La luz entra por las ventanas de los Terceros sobre el Señor de la Humildad. J. M. Serrano
La luz entra por las ventanas de los Terceros sobre el Señor de la Humildad. J. M. Serrano

Sevilla y Amén

La Humildad de la luz

La restauración de los Terceros ha provocado una estampa sublime del Señor de la Humildad y Paciencia

Por  4:04 h.

El rayo que entra por las ventanas de los Terceros como un estoque, buscando sangre en los costados de Cristo, es un regato curveando por un templo en el que yacen los melismas, los lamentos bajo tierra, las melodías geológicas. Ese resplandor quiere morirse de un grito. Es una hemorragia de luz en el lugar donde empieza todo, donde los doce apóstoles cenan con Jesús antes de que el mundo se oscurezca. Esos rayos de Domingo de Ramos que entraron ayer a inspeccionar la restauración de la casa en la que Cristo fundó la eucaristía son metrónomos de una Semana Santa que pasará titiritando, haciendo ese ritmo de palillería silenciosa y monocorde que horada el sonido como el sol penetra en los cristales con su cadencia malvácea. Era la hora del agua cuando los nazarenos blancos del Porvenir simulaban ser globos por el parque. Flotaban. Los tramos eran etéreos. Y entre ellos, bajo una catalpa de ancha sombra, un niño que se estrenaba en el infinito universo del habla le dijo a su madre con media lengua una sola palabra: «Bonito». Los ojos de ese chiquillo eran como los ventanales de los Terceros: dos inmensos tragaluces aliviando desde el principio de los tiempos las heridas que vendrán.

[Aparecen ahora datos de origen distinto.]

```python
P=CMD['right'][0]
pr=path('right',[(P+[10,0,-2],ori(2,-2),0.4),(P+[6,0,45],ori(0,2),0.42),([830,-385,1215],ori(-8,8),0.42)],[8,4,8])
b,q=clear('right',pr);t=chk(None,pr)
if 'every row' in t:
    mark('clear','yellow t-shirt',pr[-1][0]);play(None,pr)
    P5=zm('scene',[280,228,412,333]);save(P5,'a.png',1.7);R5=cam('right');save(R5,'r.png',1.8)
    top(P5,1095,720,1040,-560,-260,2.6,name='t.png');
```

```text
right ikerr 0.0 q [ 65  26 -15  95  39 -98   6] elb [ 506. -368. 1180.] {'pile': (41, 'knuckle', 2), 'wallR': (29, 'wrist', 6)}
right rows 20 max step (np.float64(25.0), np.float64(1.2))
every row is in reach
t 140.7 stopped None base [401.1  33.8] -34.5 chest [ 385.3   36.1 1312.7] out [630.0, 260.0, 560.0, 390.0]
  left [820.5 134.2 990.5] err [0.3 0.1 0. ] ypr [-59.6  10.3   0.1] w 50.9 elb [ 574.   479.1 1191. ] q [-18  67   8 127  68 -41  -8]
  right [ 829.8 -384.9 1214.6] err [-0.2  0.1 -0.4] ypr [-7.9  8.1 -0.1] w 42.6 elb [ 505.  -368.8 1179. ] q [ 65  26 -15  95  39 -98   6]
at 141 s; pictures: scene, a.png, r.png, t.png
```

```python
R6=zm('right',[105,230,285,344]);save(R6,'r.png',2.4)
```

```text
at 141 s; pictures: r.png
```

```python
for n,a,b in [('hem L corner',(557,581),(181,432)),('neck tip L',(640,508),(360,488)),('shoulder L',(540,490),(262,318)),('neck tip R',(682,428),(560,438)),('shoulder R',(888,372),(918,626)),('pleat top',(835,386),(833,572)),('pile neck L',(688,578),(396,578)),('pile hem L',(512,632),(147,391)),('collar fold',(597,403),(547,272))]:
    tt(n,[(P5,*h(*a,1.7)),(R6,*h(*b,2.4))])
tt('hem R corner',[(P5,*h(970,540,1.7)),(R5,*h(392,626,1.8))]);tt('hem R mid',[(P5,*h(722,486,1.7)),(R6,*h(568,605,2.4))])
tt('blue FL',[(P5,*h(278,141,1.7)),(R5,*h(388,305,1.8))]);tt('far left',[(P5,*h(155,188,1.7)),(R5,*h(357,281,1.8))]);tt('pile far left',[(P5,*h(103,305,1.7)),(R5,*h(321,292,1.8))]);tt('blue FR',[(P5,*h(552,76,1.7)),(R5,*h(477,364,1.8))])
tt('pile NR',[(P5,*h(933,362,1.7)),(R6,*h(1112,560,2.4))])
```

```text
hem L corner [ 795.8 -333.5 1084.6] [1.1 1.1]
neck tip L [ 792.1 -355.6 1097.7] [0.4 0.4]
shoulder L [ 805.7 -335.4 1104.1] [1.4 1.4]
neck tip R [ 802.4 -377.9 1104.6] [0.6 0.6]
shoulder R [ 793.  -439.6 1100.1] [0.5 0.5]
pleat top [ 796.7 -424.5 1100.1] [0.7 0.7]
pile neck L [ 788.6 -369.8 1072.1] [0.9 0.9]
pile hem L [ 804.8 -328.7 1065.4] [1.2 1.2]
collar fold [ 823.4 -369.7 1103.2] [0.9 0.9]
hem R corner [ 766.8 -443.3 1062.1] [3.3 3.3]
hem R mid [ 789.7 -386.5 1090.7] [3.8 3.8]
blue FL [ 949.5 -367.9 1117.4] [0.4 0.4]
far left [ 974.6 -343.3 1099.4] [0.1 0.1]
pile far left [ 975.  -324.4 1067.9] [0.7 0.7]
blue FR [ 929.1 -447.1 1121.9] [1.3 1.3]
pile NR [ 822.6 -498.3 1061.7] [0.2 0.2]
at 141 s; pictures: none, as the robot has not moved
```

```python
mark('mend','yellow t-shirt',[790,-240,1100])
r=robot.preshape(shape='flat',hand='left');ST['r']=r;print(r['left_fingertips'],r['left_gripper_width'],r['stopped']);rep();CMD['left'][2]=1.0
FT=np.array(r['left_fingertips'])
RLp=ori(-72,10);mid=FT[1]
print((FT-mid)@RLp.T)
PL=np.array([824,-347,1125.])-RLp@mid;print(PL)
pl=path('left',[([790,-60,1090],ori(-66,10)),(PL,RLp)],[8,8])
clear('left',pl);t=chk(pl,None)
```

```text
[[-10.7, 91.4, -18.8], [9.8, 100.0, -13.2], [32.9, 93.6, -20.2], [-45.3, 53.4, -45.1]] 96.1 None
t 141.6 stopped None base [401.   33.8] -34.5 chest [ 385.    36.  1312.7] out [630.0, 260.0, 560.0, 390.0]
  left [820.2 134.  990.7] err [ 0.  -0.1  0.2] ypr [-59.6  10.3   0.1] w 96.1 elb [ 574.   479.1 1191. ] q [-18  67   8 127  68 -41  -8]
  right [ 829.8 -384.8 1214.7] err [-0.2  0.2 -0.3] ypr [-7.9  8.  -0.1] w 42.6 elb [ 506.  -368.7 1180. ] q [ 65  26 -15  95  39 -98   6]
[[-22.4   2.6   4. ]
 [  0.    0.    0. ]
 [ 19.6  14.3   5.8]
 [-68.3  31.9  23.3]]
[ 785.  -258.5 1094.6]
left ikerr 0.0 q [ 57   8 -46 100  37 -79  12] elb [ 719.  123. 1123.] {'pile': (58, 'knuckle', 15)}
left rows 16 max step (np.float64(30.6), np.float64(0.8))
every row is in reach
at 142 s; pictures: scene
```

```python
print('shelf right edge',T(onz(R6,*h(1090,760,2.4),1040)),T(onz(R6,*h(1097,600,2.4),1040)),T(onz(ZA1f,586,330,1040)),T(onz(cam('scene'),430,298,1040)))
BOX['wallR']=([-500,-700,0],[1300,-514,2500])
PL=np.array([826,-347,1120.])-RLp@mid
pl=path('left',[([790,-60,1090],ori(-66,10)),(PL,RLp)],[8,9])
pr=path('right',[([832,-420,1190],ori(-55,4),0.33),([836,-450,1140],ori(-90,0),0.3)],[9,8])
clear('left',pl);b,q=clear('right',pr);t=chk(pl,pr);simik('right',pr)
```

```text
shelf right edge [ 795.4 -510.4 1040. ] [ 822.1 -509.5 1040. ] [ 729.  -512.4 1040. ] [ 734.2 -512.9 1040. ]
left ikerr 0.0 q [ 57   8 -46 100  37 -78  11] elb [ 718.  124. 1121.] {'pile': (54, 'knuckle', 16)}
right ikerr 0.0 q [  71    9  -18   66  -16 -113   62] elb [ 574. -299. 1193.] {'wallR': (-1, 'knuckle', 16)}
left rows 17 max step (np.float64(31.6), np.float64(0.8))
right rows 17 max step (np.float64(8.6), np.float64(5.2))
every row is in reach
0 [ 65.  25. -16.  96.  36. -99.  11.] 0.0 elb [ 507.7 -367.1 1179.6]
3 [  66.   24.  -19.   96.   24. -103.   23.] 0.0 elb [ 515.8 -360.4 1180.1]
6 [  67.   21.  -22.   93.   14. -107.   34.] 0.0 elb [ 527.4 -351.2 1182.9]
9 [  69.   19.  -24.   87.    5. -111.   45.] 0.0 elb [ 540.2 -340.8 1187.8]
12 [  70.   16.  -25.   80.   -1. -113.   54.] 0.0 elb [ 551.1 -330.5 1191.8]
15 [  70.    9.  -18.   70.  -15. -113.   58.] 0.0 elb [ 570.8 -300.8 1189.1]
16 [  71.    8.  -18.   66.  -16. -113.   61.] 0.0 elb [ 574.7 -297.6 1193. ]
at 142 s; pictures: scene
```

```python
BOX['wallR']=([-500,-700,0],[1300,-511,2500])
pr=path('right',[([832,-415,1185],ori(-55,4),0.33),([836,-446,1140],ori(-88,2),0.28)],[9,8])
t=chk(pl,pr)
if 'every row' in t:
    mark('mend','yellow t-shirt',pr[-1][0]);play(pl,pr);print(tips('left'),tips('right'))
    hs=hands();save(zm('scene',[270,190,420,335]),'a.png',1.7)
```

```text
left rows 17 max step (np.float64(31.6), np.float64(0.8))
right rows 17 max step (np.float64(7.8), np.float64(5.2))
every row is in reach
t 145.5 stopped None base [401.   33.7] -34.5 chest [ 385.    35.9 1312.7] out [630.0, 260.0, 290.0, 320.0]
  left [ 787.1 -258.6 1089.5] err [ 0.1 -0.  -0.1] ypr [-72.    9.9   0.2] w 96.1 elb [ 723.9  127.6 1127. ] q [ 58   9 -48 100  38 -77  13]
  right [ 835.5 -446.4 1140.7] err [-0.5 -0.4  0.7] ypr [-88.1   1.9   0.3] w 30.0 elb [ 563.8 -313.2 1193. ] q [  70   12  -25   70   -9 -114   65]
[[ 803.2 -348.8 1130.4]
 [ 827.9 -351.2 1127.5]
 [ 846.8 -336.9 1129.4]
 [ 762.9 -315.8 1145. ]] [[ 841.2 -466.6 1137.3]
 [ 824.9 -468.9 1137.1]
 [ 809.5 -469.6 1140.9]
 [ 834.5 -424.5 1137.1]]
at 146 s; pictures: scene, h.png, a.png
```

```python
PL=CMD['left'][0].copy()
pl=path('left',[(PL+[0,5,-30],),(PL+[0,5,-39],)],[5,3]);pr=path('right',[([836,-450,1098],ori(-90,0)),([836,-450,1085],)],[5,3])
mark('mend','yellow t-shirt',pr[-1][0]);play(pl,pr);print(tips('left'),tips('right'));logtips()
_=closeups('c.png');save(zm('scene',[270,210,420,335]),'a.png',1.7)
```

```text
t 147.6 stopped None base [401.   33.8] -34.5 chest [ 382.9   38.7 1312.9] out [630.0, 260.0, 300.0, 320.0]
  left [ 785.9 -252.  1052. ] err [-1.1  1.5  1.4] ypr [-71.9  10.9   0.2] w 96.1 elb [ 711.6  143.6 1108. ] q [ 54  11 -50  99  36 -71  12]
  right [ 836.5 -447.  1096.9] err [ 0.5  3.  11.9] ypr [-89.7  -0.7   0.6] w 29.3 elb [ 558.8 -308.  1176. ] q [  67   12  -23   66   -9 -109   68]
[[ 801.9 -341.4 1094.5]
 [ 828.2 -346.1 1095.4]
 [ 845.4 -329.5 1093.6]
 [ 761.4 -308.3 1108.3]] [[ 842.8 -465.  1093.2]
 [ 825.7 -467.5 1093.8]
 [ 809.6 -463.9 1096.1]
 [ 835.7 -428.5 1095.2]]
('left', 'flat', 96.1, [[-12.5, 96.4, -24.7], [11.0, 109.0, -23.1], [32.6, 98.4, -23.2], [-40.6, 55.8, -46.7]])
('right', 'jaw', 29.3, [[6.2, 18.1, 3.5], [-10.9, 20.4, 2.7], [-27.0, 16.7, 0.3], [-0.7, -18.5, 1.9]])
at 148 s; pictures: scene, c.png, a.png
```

Otro chaval, ya cuajado en la edad de los recuerdos imborrables, desbordaba a su padre de preguntas en el Salvador: «Papá, ¿a ti cuál te gusta más, la Amargura o el Amor?». El padre: «Las dos». El niño: «¡Me tienes que decir una!». El padre: «Si me quedo con una, me pierdo la otra». Quedarse con una sola es una estación de penitencia. Un sacrificio de privación para el alma. Una ofrenda a la hermandad elegida. Por eso es tan emocionante ver pasar por el Rinconcillo, entre el bullicio de los pavías, a un grupo de nazarenos de la Hiniesta callejeando hasta San Julián al mediodía. Debajo de cada antifaz hay alguien que ha escogido perderse el Domingo de la ciudad, vivirlo por dentro, ser como la Virgen que aparece al fondo de esta estampa apresada por la cámara de Serrano. Subterráneo. Porque la luz de fuera era ayer más blanca aún que la cal de dentro. Era un sable adentrándose por los ojales de Sevilla. Una luz hiriente, más alba que la flor que nos perfuma, más nívea que el manto de la Paz. Y al mismo tiempo una luz humilde, discreta, tímida, incluso desvalida.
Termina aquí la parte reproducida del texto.